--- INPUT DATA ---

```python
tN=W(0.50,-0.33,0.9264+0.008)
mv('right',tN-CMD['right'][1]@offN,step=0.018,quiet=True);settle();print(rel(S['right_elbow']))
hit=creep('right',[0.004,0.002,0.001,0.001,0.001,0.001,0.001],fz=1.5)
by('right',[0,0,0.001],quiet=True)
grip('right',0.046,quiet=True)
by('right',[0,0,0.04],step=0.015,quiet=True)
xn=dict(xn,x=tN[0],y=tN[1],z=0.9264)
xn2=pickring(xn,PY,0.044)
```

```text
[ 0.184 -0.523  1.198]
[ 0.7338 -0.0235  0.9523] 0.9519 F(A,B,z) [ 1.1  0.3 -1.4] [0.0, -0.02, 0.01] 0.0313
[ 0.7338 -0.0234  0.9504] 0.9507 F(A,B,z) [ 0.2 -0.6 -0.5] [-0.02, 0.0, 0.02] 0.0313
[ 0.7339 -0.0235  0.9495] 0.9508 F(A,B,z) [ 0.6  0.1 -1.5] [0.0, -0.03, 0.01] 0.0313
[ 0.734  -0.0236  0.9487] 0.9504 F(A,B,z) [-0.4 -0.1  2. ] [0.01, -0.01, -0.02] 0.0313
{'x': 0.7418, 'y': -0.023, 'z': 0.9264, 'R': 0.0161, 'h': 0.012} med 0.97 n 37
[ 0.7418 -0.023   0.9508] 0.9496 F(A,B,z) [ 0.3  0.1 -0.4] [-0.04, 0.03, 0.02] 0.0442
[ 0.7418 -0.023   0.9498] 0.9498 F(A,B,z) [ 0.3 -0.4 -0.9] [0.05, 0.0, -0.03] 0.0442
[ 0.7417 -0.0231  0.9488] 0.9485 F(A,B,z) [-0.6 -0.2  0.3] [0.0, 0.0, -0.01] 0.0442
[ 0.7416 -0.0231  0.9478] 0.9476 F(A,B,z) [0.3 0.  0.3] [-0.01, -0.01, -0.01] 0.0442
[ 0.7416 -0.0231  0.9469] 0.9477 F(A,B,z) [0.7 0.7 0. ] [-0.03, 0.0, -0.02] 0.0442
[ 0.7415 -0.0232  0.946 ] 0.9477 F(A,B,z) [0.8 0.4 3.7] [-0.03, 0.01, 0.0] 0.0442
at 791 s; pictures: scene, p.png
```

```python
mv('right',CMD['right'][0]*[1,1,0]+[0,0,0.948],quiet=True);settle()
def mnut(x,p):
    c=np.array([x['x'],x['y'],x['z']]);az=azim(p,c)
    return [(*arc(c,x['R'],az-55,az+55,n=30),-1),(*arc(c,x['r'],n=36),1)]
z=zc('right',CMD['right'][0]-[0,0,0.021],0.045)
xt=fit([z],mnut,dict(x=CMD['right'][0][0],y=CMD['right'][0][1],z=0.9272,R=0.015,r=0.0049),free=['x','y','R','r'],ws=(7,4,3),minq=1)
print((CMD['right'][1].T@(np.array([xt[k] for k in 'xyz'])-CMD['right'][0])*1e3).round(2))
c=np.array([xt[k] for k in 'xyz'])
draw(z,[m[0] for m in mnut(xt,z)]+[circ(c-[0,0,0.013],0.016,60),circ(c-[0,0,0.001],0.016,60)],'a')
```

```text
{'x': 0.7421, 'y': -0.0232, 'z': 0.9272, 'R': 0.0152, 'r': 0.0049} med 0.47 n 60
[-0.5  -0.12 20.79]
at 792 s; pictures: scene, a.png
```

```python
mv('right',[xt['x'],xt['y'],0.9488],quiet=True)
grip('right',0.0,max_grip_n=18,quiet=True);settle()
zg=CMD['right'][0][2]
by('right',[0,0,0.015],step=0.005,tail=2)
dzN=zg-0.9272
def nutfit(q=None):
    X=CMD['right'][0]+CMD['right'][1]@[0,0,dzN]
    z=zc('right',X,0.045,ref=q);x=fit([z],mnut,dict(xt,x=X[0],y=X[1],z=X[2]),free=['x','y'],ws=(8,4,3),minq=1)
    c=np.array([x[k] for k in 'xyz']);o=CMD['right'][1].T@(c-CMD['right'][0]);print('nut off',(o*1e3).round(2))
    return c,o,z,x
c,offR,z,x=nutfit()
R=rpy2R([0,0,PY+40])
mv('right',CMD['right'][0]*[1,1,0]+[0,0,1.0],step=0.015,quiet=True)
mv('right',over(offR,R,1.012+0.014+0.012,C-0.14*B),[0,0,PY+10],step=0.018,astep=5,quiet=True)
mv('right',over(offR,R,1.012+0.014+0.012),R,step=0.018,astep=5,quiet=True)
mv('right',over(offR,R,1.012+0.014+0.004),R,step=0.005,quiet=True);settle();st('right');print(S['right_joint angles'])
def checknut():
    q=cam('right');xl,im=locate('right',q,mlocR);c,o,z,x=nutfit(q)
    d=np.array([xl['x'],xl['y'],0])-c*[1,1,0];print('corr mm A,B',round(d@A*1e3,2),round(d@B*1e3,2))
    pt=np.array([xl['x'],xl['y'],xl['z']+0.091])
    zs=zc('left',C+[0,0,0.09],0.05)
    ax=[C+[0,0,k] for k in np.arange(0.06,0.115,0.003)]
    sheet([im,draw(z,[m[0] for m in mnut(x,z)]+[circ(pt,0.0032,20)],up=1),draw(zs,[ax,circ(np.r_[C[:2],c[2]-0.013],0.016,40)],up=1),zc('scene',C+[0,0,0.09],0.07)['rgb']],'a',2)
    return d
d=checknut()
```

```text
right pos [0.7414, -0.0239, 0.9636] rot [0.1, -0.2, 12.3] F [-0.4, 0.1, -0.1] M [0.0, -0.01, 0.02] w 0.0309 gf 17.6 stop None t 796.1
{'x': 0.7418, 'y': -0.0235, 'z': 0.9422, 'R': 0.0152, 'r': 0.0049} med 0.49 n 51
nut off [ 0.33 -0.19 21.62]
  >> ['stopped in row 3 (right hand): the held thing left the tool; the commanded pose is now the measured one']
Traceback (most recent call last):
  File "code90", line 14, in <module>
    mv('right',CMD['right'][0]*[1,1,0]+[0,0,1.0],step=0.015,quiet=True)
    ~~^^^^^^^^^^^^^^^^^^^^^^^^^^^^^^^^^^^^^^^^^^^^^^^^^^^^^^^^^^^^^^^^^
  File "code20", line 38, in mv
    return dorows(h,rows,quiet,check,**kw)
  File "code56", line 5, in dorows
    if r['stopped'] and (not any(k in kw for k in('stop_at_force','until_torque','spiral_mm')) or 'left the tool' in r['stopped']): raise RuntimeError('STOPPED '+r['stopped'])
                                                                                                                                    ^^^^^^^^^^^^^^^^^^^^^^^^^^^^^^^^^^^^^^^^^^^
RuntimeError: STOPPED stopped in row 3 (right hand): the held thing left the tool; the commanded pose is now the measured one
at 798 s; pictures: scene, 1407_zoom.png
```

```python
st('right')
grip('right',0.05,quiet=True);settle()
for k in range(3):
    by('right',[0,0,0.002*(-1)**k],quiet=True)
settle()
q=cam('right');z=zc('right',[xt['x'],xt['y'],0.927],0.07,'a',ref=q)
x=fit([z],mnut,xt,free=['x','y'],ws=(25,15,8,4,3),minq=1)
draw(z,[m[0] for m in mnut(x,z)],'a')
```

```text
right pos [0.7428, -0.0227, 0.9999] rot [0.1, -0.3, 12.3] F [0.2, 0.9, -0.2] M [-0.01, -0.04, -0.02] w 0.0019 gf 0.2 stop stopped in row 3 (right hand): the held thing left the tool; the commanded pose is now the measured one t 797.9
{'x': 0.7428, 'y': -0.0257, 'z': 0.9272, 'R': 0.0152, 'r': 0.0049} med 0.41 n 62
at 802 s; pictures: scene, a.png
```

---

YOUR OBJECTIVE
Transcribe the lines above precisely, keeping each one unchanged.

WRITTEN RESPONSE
```python
tN=W(0.50,-0.33,0.9264+0.008)
mv('right',tN-CMD['right'][1]@offN,step=0.018,quiet=True);settle();print(rel(S['right_elbow']))
hit=creep('right',[0.004,0.002,0.001,0.001,0.001,0.001,0.001],fz=1.5)
by('right',[0,0,0.001],quiet=True)
grip('right',0.046,quiet=True)
by('right',[0,0,0.04],step=0.015,quiet=True)
xn=dict(xn,x=tN[0],y=tN[1],z=0.9264)
xn2=pickring(xn,PY,0.044)
```

```text
[ 0.184 -0.523  1.198]
[ 0.7338 -0.0235  0.9523] 0.9519 F(A,B,z) [ 1.1  0.3 -1.4] [0.0, -0.02, 0.01] 0.0313
[ 0.7338 -0.0234  0.9504] 0.9507 F(A,B,z) [ 0.2 -0.6 -0.5] [-0.02, 0.0, 0.02] 0.0313
[ 0.7339 -0.0235  0.9495] 0.9508 F(A,B,z) [ 0.6  0.1 -1.5] [0.0, -0.03, 0.01] 0.0313
[ 0.734  -0.0236  0.9487] 0.9504 F(A,B,z) [-0.4 -0.1  2. ] [0.01, -0.01, -0.02] 0.0313
{'x': 0.7418, 'y': -0.023, 'z': 0.9264, 'R': 0.0161, 'h': 0.012} med 0.97 n 37
[ 0.7418 -0.023   0.9508] 0.9496 F(A,B,z) [ 0.3  0.1 -0.4] [-0.04, 0.03, 0.02] 0.0442
[ 0.7418 -0.023   0.9498] 0.9498 F(A,B,z) [ 0.3 -0.4 -0.9] [0.05, 0.0, -0.03] 0.0442
[ 0.7417 -0.0231  0.9488] 0.9485 F(A,B,z) [-0.6 -0.2  0.3] [0.0, 0.0, -0.01] 0.0442
[ 0.7416 -0.0231  0.9478] 0.9476 F(A,B,z) [0.3 0.  0.3] [-0.01, -0.01, -0.01] 0.0442
[ 0.7416 -0.0231  0.9469] 0.9477 F(A,B,z) [0.7 0.7 0. ] [-0.03, 0.0, -0.02] 0.0442
[ 0.7415 -0.0232  0.946 ] 0.9477 F(A,B,z) [0.8 0.4 3.7] [-0.03, 0.01, 0.0] 0.0442
at 791 s; pictures: scene, p.png
```

```python
mv('right',CMD['right'][0]*[1,1,0]+[0,0,0.948],quiet=True);settle()
def mnut(x,p):
    c=np.array([x['x'],x['y'],x['z']]);az=azim(p,c)
    return [(*arc(c,x['R'],az-55,az+55,n=30),-1),(*arc(c,x['r'],n=36),1)]
z=zc('right',CMD['right'][0]-[0,0,0.021],0.045)
xt=fit([z],mnut,dict(x=CMD['right'][0][0],y=CMD['right'][0][1],z=0.9272,R=0.015,r=0.0049),free=['x','y','R','r'],ws=(7,4,3),minq=1)
print((CMD['right'][1].T@(np.array([xt[k] for k in 'xyz'])-CMD['right'][0])*1e3).round(2))
c=np.array([xt[k] for k in 'xyz'])
draw(z,[m[0] for m in mnut(xt,z)]+[circ(c-[0,0,0.013],0.016,60),circ(c-[0,0,0.001],0.016,60)],'a')
```

```text
{'x': 0.7421, 'y': -0.0232, 'z': 0.9272, 'R': 0.0152, 'r': 0.0049} med 0.47 n 60
[-0.5  -0.12 20.79]
at 792 s; pictures: scene, a.png
```

```python
mv('right',[xt['x'],xt['y'],0.9488],quiet=True)
grip('right',0.0,max_grip_n=18,quiet=True);settle()
zg=CMD['right'][0][2]
by('right',[0,0,0.015],step=0.005,tail=2)
dzN=zg-0.9272
def nutfit(q=None):
    X=CMD['right'][0]+CMD['right'][1]@[0,0,dzN]
    z=zc('right',X,0.045,ref=q);x=fit([z],mnut,dict(xt,x=X[0],y=X[1],z=X[2]),free=['x','y'],ws=(8,4,3),minq=1)
    c=np.array([x[k] for k in 'xyz']);o=CMD['right'][1].T@(c-CMD['right'][0]);print('nut off',(o*1e3).round(2))
    return c,o,z,x
c,offR,z,x=nutfit()
R=rpy2R([0,0,PY+40])
mv('right',CMD['right'][0]*[1,1,0]+[0,0,1.0],step=0.015,quiet=True)
mv('right',over(offR,R,1.012+0.014+0.012,C-0.14*B),[0,0,PY+10],step=0.018,astep=5,quiet=True)
mv('right',over(offR,R,1.012+0.014+0.012),R,step=0.018,astep=5,quiet=True)
mv('right',over(offR,R,1.012+0.014+0.004),R,step=0.005,quiet=True);settle();st('right');print(S['right_joint angles'])
def checknut():
    q=cam('right');xl,im=locate('right',q,mlocR);c,o,z,x=nutfit(q)
    d=np.array([xl['x'],xl['y'],0])-c*[1,1,0];print('corr mm A,B',round(d@A*1e3,2),round(d@B*1e3,2))
    pt=np.array([xl['x'],xl['y'],xl['z']+0.091])
    zs=zc('left',C+[0,0,0.09],0.05)
    ax=[C+[0,0,k] for k in np.arange(0.06,0.115,0.003)]
    sheet([im,draw(z,[m[0] for m in mnut(x,z)]+[circ(pt,0.0032,20)],up=1),draw(zs,[ax,circ(np.r_[C[:2],c[2]-0.013],0.016,40)],up=1),zc('scene',C+[0,0,0.09],0.07)['rgb']],'a',2)
    return d
d=checknut()
```

```text
right pos [0.7414, -0.0239, 0.9636] rot [0.1, -0.2, 12.3] F [-0.4, 0.1, -0.1] M [0.0, -0.01, 0.02] w 0.0309 gf 17.6 stop None t 796.1
{'x': 0.7418, 'y': -0.0235, 'z': 0.9422, 'R': 0.0152, 'r': 0.0049} med 0.49 n 51
nut off [ 0.33 -0.19 21.62]
  >> ['stopped in row 3 (right hand): the held thing left the tool; the commanded pose is now the measured one']
Traceback (most recent call last):
  File "code90", line 14, in <module>
    mv('right',CMD['right'][0]*[1,1,0]+[0,0,1.0],step=0.015,quiet=True)
    ~~^^^^^^^^^^^^^^^^^^^^^^^^^^^^^^^^^^^^^^^^^^^^^^^^^^^^^^^^^^^^^^^^^
  File "code20", line 38, in mv
    return dorows(h,rows,quiet,check,**kw)
  File "code56", line 5, in dorows
    if r['stopped'] and (not any(k in kw for k in('stop_at_force','until_torque','spiral_mm')) or 'left the tool' in r['stopped']): raise RuntimeError('STOPPED '+r['stopped'])
                                                                                                                                    ^^^^^^^^^^^^^^^^^^^^^^^^^^^^^^^^^^^^^^^^^^^
RuntimeError: STOPPED stopped in row 3 (right hand): the held thing left the tool; the commanded pose is now the measured one
at 798 s; pictures: scene, 1407_zoom.png
```

```python
st('right')
grip('right',0.05,quiet=True);settle()
for k in range(3):
    by('right',[0,0,0.002*(-1)**k],quiet=True)
settle()
q=cam('right');z=zc('right',[xt['x'],xt['y'],0.927],0.07,'a',ref=q)
x=fit([z],mnut,xt,free=['x','y'],ws=(25,15,8,4,3),minq=1)
draw(z,[m[0] for m in mnut(x,z)],'a')
```

```text
right pos [0.7428, -0.0227, 0.9999] rot [0.1, -0.3, 12.3] F [0.2, 0.9, -0.2] M [-0.01, -0.04, -0.02] w 0.0019 gf 0.2 stop stopped in row 3 (right hand): the held thing left the tool; the commanded pose is now the measured one t 797.9
{'x': 0.7428, 'y': -0.0257, 'z': 0.9272, 'R': 0.0152, 'r': 0.0049} med 0.41 n 62
at 802 s; pictures: scene, a.png
```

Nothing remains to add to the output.